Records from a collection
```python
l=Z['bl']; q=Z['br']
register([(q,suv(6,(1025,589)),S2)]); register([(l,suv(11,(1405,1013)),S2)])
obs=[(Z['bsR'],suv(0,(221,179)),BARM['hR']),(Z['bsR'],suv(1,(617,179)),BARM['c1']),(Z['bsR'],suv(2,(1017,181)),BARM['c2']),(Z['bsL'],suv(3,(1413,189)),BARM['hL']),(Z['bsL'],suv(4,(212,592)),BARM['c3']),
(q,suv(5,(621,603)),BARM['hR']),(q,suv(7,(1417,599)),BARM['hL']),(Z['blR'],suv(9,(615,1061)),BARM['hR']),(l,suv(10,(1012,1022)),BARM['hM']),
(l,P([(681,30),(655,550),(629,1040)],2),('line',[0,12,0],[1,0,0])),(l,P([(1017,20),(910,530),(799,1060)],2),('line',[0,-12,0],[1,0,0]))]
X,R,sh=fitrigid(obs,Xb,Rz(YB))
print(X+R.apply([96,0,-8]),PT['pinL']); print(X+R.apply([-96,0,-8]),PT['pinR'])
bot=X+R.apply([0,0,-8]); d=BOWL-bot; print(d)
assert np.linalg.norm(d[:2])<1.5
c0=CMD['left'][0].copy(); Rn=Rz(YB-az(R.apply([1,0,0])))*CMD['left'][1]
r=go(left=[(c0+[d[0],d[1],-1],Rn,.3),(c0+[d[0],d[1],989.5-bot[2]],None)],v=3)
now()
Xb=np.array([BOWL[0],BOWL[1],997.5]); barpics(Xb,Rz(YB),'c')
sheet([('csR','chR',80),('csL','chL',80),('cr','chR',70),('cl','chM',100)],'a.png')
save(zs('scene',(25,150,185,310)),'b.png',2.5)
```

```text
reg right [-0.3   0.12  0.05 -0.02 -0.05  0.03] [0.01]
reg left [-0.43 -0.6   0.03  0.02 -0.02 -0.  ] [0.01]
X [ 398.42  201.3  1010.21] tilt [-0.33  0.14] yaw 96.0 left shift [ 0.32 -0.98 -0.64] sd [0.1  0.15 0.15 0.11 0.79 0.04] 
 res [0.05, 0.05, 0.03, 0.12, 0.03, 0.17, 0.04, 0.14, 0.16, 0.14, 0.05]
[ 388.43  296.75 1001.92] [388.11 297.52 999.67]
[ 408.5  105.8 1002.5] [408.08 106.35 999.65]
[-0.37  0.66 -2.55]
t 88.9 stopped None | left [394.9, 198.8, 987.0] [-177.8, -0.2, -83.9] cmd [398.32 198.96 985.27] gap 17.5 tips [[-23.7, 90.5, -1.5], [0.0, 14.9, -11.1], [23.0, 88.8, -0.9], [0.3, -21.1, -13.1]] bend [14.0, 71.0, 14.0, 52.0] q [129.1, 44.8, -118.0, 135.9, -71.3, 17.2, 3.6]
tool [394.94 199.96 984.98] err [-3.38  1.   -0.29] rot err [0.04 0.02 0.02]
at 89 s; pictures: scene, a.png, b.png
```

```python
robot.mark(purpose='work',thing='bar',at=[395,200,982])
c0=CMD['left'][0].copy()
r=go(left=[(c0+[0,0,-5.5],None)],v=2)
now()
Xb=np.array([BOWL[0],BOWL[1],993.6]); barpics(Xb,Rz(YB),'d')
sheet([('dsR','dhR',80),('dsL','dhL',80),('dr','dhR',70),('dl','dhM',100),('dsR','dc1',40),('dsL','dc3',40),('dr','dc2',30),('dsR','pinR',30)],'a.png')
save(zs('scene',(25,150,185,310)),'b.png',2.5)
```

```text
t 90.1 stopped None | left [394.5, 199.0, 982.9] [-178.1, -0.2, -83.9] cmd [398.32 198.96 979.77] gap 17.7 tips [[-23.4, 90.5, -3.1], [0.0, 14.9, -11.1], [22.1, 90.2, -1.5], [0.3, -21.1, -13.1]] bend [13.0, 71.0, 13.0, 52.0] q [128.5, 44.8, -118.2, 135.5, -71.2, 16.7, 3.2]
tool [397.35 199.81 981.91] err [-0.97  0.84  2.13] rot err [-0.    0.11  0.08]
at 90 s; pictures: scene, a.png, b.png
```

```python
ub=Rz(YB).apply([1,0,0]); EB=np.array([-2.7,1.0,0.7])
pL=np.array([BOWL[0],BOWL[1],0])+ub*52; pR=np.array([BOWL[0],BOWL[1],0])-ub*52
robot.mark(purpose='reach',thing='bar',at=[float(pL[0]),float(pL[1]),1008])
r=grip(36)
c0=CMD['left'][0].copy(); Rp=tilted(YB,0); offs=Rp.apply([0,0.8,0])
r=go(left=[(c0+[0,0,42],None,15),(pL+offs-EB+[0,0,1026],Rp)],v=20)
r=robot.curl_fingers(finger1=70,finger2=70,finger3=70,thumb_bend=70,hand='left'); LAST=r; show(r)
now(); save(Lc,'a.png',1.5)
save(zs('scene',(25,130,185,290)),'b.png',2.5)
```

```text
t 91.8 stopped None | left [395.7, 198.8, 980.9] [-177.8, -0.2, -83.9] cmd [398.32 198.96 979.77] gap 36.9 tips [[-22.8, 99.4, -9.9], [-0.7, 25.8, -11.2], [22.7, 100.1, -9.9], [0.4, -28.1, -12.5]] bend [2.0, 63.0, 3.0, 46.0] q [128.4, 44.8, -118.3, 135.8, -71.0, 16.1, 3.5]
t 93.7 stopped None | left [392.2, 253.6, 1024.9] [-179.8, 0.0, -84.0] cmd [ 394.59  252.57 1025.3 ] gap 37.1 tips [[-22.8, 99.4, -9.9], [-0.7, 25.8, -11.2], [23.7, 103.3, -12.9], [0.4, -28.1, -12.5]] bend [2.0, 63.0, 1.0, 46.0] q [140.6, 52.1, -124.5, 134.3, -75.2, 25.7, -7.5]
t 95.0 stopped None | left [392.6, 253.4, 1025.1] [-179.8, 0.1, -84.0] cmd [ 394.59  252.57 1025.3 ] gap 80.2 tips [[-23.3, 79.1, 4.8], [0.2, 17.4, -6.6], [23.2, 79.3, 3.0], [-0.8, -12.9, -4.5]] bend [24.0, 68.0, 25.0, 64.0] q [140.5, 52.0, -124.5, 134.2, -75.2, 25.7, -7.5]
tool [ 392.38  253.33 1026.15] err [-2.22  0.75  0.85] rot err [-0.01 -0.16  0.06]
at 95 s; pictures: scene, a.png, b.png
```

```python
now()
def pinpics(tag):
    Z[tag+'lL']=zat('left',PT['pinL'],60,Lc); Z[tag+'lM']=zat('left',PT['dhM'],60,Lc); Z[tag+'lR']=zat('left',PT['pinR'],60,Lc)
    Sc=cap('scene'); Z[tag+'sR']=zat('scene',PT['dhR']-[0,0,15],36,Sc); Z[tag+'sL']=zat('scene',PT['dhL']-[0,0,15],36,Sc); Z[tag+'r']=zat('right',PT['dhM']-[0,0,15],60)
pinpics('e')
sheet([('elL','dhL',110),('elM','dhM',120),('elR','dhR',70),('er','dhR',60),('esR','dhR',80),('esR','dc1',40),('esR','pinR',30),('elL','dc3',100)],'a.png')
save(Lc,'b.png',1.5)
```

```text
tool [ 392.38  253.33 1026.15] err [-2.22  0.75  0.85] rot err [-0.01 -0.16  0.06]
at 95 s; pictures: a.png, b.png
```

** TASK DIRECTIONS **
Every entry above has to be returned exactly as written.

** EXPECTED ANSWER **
```python
l=Z['bl']; q=Z['br']
register([(q,suv(6,(1025,589)),S2)]); register([(l,suv(11,(1405,1013)),S2)])
obs=[(Z['bsR'],suv(0,(221,179)),BARM['hR']),(Z['bsR'],suv(1,(617,179)),BARM['c1']),(Z['bsR'],suv(2,(1017,181)),BARM['c2']),(Z['bsL'],suv(3,(1413,189)),BARM['hL']),(Z['bsL'],suv(4,(212,592)),BARM['c3']),
(q,suv(5,(621,603)),BARM['hR']),(q,suv(7,(1417,599)),BARM['hL']),(Z['blR'],suv(9,(615,1061)),BARM['hR']),(l,suv(10,(1012,1022)),BARM['hM']),
(l,P([(681,30),(655,550),(629,1040)],2),('line',[0,12,0],[1,0,0])),(l,P([(1017,20),(910,530),(799,1060)],2),('line',[0,-12,0],[1,0,0]))]
X,R,sh=fitrigid(obs,Xb,Rz(YB))
print(X+R.apply([96,0,-8]),PT['pinL']); print(X+R.apply([-96,0,-8]),PT['pinR'])
bot=X+R.apply([0,0,-8]); d=BOWL-bot; print(d)
assert np.linalg.norm(d[:2])<1.5
c0=CMD['left'][0].copy(); Rn=Rz(YB-az(R.apply([1,0,0])))*CMD['left'][1]
r=go(left=[(c0+[d[0],d[1],-1],Rn,.3),(c0+[d[0],d[1],989.5-bot[2]],None)],v=3)
now()
Xb=np.array([BOWL[0],BOWL[1],997.5]); barpics(Xb,Rz(YB),'c')
sheet([('csR','chR',80),('csL','chL',80),('cr','chR',70),('cl','chM',100)],'a.png')
save(zs('scene',(25,150,185,310)),'b.png',2.5)
```

```text
reg right [-0.3   0.12  0.05 -0.02 -0.05  0.03] [0.01]
reg left [-0.43 -0.6   0.03  0.02 -0.02 -0.  ] [0.01]
X [ 398.42  201.3  1010.21] tilt [-0.33  0.14] yaw 96.0 left shift [ 0.32 -0.98 -0.64] sd [0.1  0.15 0.15 0.11 0.79 0.04] 
 res [0.05, 0.05, 0.03, 0.12, 0.03, 0.17, 0.04, 0.14, 0.16, 0.14, 0.05]
[ 388.43  296.75 1001.92] [388.11 297.52 999.67]
[ 408.5  105.8 1002.5] [408.08 106.35 999.65]
[-0.37  0.66 -2.55]
t 88.9 stopped None | left [394.9, 198.8, 987.0] [-177.8, -0.2, -83.9] cmd [398.32 198.96 985.27] gap 17.5 tips [[-23.7, 90.5, -1.5], [0.0, 14.9, -11.1], [23.0, 88.8, -0.9], [0.3, -21.1, -13.1]] bend [14.0, 71.0, 14.0, 52.0] q [129.1, 44.8, -118.0, 135.9, -71.3, 17.2, 3.6]
tool [394.94 199.96 984.98] err [-3.38  1.   -0.29] rot err [0.04 0.02 0.02]
at 89 s; pictures: scene, a.png, b.png
```

```python
robot.mark(purpose='work',thing='bar',at=[395,200,982])
c0=CMD['left'][0].copy()
r=go(left=[(c0+[0,0,-5.5],None)],v=2)
now()
Xb=np.array([BOWL[0],BOWL[1],993.6]); barpics(Xb,Rz(YB),'d')
sheet([('dsR','dhR',80),('dsL','dhL',80),('dr','dhR',70),('dl','dhM',100),('dsR','dc1',40),('dsL','dc3',40),('dr','dc2',30),('dsR','pinR',30)],'a.png')
save(zs('scene',(25,150,185,310)),'b.png',2.5)
```

```text
t 90.1 stopped None | left [394.5, 199.0, 982.9] [-178.1, -0.2, -83.9] cmd [398.32 198.96 979.77] gap 17.7 tips [[-23.4, 90.5, -3.1], [0.0, 14.9, -11.1], [22.1, 90.2, -1.5], [0.3, -21.1, -13.1]] bend [13.0, 71.0, 13.0, 52.0] q [128.5, 44.8, -118.2, 135.5, -71.2, 16.7, 3.2]
tool [397.35 199.81 981.91] err [-0.97  0.84  2.13] rot err [-0.    0.11  0.08]
at 90 s; pictures: scene, a.png, b.png
```

```python
ub=Rz(YB).apply([1,0,0]); EB=np.array([-2.7,1.0,0.7])
pL=np.array([BOWL[0],BOWL[1],0])+ub*52; pR=np.array([BOWL[0],BOWL[1],0])-ub*52
robot.mark(purpose='reach',thing='bar',at=[float(pL[0]),float(pL[1]),1008])
r=grip(36)
c0=CMD['left'][0].copy(); Rp=tilted(YB,0); offs=Rp.apply([0,0.8,0])
r=go(left=[(c0+[0,0,42],None,15),(pL+offs-EB+[0,0,1026],Rp)],v=20)
r=robot.curl_fingers(finger1=70,finger2=70,finger3=70,thumb_bend=70,hand='left'); LAST=r; show(r)
now(); save(Lc,'a.png',1.5)
save(zs('scene',(25,130,185,290)),'b.png',2.5)
```

```text
t 91.8 stopped None | left [395.7, 198.8, 980.9] [-177.8, -0.2, -83.9] cmd [398.32 198.96 979.77] gap 36.9 tips [[-22.8, 99.4, -9.9], [-0.7, 25.8, -11.2], [22.7, 100.1, -9.9], [0.4, -28.1, -12.5]] bend [2.0, 63.0, 3.0, 46.0] q [128.4, 44.8, -118.3, 135.8, -71.0, 16.1, 3.5]
t 93.7 stopped None | left [392.2, 253.6, 1024.9] [-179.8, 0.0, -84.0] cmd [ 394.59  252.57 1025.3 ] gap 37.1 tips [[-22.8, 99.4, -9.9], [-0.7, 25.8, -11.2], [23.7, 103.3, -12.9], [0.4, -28.1, -12.5]] bend [2.0, 63.0, 1.0, 46.0] q [140.6, 52.1, -124.5, 134.3, -75.2, 25.7, -7.5]
t 95.0 stopped None | left [392.6, 253.4, 1025.1] [-179.8, 0.1, -84.0] cmd [ 394.59  252.57 1025.3 ] gap 80.2 tips [[-23.3, 79.1, 4.8], [0.2, 17.4, -6.6], [23.2, 79.3, 3.0], [-0.8, -12.9, -4.5]] bend [24.0, 68.0, 25.0, 64.0] q [140.5, 52.0, -124.5, 134.2, -75.2, 25.7, -7.5]
tool [ 392.38  253.33 1026.15] err [-2.22  0.75  0.85] rot err [-0.01 -0.16  0.06]
at 95 s; pictures: scene, a.png, b.png
```

```python
now()
def pinpics(tag):
    Z[tag+'lL']=zat('left',PT['pinL'],60,Lc); Z[tag+'lM']=zat('left',PT['dhM'],60,Lc); Z[tag+'lR']=zat('left',PT['pinR'],60,Lc)
    Sc=cap('scene'); Z[tag+'sR']=zat('scene',PT['dhR']-[0,0,15],36,Sc); Z[tag+'sL']=zat('scene',PT['dhL']-[0,0,15],36,Sc); Z[tag+'r']=zat('right',PT['dhM']-[0,0,15],60)
pinpics('e')
sheet([('elL','dhL',110),('elM','dhM',120),('elR','dhR',70),('er','dhR',60),('esR','dhR',80),('esR','dc1',40),('esR','pinR',30),('elL','dc3',100)],'a.png')
save(Lc,'b.png',1.5)
```

```text
tool [ 392.38  253.33 1026.15] err [-2.22  0.75  0.85] rot err [-0.01 -0.16  0.06]
at 95 s; pictures: a.png, b.png
```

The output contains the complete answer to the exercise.